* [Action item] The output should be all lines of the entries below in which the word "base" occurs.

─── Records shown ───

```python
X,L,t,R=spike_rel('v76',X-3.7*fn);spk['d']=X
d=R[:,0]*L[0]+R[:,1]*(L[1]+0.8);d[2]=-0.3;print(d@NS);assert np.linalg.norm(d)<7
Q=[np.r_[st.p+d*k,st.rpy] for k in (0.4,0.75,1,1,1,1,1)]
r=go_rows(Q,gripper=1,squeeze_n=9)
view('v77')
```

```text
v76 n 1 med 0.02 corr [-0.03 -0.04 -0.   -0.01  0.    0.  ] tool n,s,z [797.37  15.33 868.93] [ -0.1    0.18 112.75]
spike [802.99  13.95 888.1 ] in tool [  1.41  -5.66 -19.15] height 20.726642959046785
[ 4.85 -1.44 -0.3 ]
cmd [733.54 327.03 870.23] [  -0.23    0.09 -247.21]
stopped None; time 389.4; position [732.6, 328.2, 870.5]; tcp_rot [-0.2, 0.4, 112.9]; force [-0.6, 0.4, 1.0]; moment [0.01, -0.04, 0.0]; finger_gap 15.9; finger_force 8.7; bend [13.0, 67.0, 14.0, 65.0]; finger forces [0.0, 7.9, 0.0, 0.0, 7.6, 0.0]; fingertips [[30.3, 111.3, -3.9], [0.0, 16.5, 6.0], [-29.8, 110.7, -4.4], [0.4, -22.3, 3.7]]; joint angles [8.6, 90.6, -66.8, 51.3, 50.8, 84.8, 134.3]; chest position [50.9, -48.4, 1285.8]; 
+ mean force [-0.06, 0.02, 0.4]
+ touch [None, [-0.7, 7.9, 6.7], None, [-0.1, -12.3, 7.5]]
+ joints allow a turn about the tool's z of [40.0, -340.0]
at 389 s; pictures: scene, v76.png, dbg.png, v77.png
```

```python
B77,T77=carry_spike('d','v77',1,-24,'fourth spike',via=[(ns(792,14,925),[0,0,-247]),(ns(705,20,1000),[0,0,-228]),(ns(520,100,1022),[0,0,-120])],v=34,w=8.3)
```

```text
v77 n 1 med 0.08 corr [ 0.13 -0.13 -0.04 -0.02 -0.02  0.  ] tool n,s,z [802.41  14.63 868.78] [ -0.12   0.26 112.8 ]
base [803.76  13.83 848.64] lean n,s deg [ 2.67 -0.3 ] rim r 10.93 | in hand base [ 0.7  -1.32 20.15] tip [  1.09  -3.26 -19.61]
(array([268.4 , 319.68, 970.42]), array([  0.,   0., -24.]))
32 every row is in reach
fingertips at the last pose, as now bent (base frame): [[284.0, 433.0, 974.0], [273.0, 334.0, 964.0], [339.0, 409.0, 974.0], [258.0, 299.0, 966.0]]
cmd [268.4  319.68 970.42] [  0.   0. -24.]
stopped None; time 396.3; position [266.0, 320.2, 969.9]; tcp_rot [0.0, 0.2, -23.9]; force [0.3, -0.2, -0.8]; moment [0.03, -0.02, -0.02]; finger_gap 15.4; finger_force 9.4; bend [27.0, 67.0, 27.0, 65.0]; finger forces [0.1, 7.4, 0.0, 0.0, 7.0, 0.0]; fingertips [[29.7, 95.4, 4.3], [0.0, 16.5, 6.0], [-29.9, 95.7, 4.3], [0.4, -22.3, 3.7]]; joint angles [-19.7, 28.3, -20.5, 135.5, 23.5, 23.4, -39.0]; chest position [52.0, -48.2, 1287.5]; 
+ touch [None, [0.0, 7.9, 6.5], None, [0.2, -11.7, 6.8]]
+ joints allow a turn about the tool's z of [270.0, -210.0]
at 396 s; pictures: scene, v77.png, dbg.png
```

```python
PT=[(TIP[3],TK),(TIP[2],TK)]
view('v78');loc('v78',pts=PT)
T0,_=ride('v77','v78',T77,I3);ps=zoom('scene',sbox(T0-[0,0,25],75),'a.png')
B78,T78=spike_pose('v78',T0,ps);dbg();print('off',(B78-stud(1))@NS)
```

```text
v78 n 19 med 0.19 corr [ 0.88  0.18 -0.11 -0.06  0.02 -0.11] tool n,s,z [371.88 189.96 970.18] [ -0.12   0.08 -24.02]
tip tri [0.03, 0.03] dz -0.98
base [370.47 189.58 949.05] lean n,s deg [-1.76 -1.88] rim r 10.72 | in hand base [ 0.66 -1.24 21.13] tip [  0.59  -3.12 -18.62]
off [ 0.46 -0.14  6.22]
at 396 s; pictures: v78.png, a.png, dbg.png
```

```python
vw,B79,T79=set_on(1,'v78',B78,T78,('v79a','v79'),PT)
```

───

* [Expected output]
base [803.76  13.83 848.64] lean n,s deg [ 2.67 -0.3 ] rim r 10.93 | in hand base [ 0.7  -1.32 20.15] tip [  1.09  -3.26 -19.61]
fingertips at the last pose, as now bent (base frame): [[284.0, 433.0, 974.0], [273.0, 334.0, 964.0], [339.0, 409.0, 974.0], [258.0, 299.0, 966.0]]
base [370.47 189.58 949.05] lean n,s deg [-1.76 -1.88] rim r 10.72 | in hand base [ 0.66 -1.24 21.13] tip [  0.59  -3.12 -18.62]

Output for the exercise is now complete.